If there's a tool to exploit the problem then companies using SSL/TLS/whatever can see a clear and present danger.
If someone publishes a vulnerability it's easy to write it off as theoretical and we're back to the situation where black-hats can exploit things.
Re:First Post (Score:5, Insightful)
Yes, because certain criminals use the Dominican Republic to trade drugs, it's completely reasonable to assume that this person was involved in such activities. After all, nobody would go there to experience the culture, the cuisine, or the wide, sandy, sun-drenched beaches.
However, let's not forget that this guy is an American. There's more drug trading and murder going on in the US than in the Dominican. Obviously that makes him a gun-toting, murdering, drug lord, like all other Americans. I've seen Breaking Bad. The world would no doubt be a safer place if we didn't let Americans get out of the US.
Re: (Score:3, Insightful)
"After all, nobody would go there to experience the culture, the cuisine, or the wide, sandy, sun-drenched beaches."
Doing all that doesn't exclude playing drug mule.
You don't need a password to extract drugs from a hard drive.
Re:First Post (Score:5, Informative)
As for the second, please explain how in the fuck you get labeled a "white hat" for showing up at black hat conferences and showing everyone how to MITM SSL?
Black hats don't hold conferences (in meatspace). There's just a conference called Black Hat which, by the nature of information from the conference being made public, is actually a white hat conference. It actually started out as something closer to a true black hat conference but of course that didn't last long.
Black hats have their conferences in various chat rooms and forums. When they meet, you don't know about it.
Re: (Score:3, Interesting)
What makes you think that something presented at Blackhat isn't after 90 days notice to the developer? That's often the case - the threat of revelation after some fixed time provides some minor incentive to care about the vulnerability.

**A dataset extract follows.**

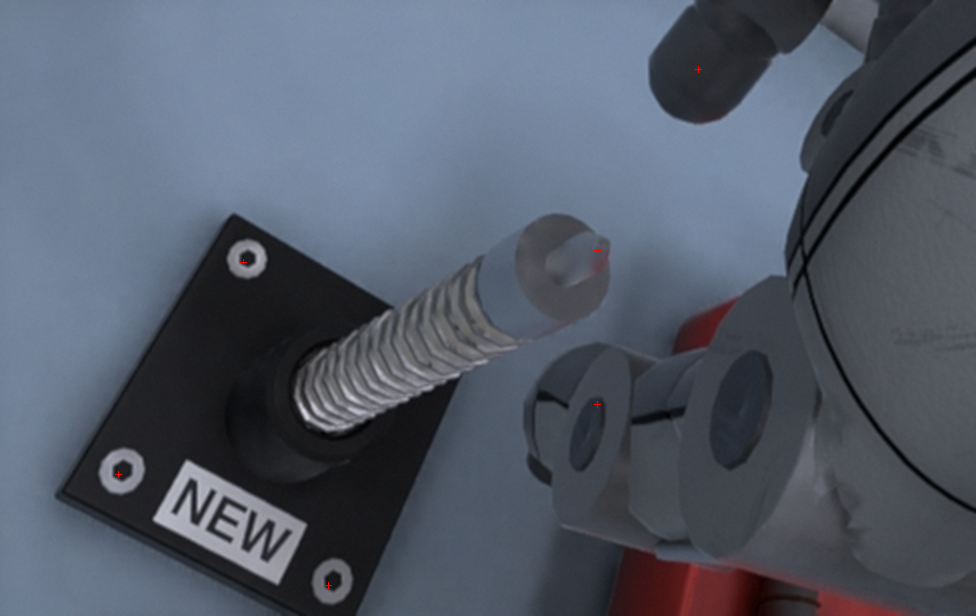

But even if not, it merely starts a race between the app developer and the exploit developer. In the case of some popular open-source app, the app developers would win the race (because they care, and know the code better). Not the best approach, but far nicer than selling
Re: (Score:3, Funny)
Re:Hidden volumes? (Score:4, Informative)
He could put the contents of the hard drive on a webserver, wipe the hard drive clean, then download the data once in the country.
Re: (Score:3, Informative)
TrueCrypt [truecrypt.org] because it works [slashdot.org].
FTK, PRTK?
Pffft, The FBI knows about those, and still didn't crack the TrueCrypt volume.